Not long after announcing their plans to fire more than 1000 staff into the sun – in a move CEO Tim Sweeney blamed on a downturn in Fortnite’s popularity, some “industry-wide challenges”, and having “taken a lot of bullets in a battle which is only in the early days of paying off for ourselves and all developers” – Epic put shutdown dates on three Fortnite modes.

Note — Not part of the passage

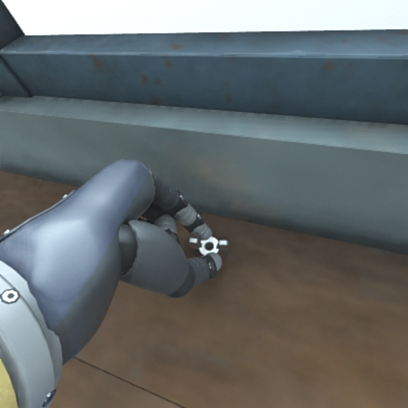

Rocket Racing, Ballistic and the Festival Battle Stage are all set for the chop this year, but even those moves are set to create work for developers, who’ll have to handle the shutterings and make sure various bits of Fortnite linked to the departing modes can live on.

Sweeney and Epic’s execs also won’t be sparing the whip in terms of pushing the remaining teams to create new additions and improve existing elements of the game. “What we now need to do is clear,” declared the CEO in his company-wide layoff letter. “Build awesome Fortnite experiences with fresh seasonal content, gameplay, story, and live events; accelerate developer tools with greater stability and capability as we evolve from Unreal Engine 5 and UEFN to Unreal Engine 6. And we’ll be kicking off the next generation of Epic with huge launch plans towards the end of the year.”

I assume he finished writing that, lazed back on his banana-skinned chaise longue, and signalled for a chug jug of grapes to be tipped into his mouth by a servant who’s required to do the default dance 24 hours a day.